I have a directory of db files in folder A. My python code runs from another place.

When I run the following code:

path = 'xxx'                    # path to file directory
filenames = os.listdir(path)    # list the directory file names
#pprint.pprint(filenames)       # print names
newest=max(filenames)
print newest                    # print most recent file name

# would like to open this file and write to it
data=shelve.open(newest, flag="w")

It works up until the last line, then I get an error which says: need "n" or "c" flag to run new db.

Without the flag in the last line eg: data=shelve.open(newest), the file name arrives in the Python code's directory without any data in the db.

I need to be able to put the filename returned by newest in " ", but don't know how.

Answer 1

newest is just the filename (e.g. test.db). Since the current directory (by default the directory from which the script was run) is not the same as the db folder, you need to form a full path.

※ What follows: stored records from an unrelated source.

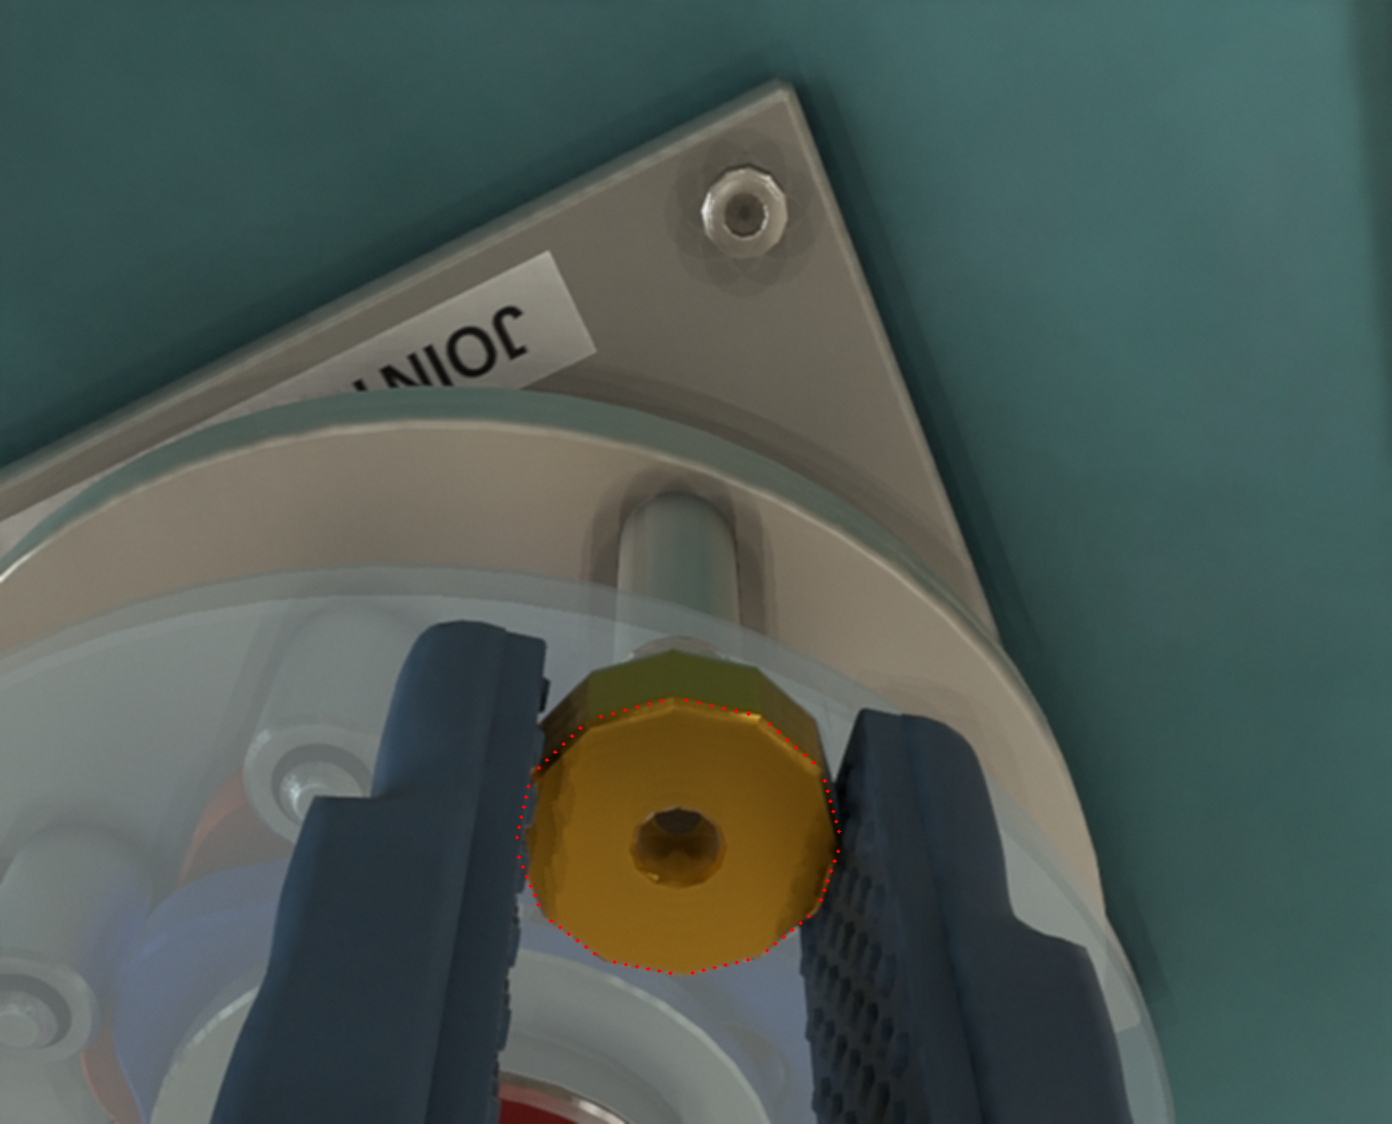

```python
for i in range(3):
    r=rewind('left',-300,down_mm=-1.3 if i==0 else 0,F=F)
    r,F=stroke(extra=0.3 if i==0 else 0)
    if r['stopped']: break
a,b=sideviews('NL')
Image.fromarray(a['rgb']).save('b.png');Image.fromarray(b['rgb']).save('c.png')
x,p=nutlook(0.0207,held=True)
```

You can do that with os.path.join:

data = shelve.open(os.path.join(path,newest), flag = "w") 

As Geoff Gerrietts points out, max(filenames) returns the filename that comes last in alphabetical order. Perhaps that does give you the file you desire. But if you want the file with the most recent modification time, then you could use

filenames = [os.path.join(path,name) for name in os.listdir(path)]
newest = max(filenames, key = os.path.getmtime)

Note that if you do it this way, then newest will be a full path name, so you would then not need os.path.join in the shelve.open line:

data = shelve.open(newest, flag = "w")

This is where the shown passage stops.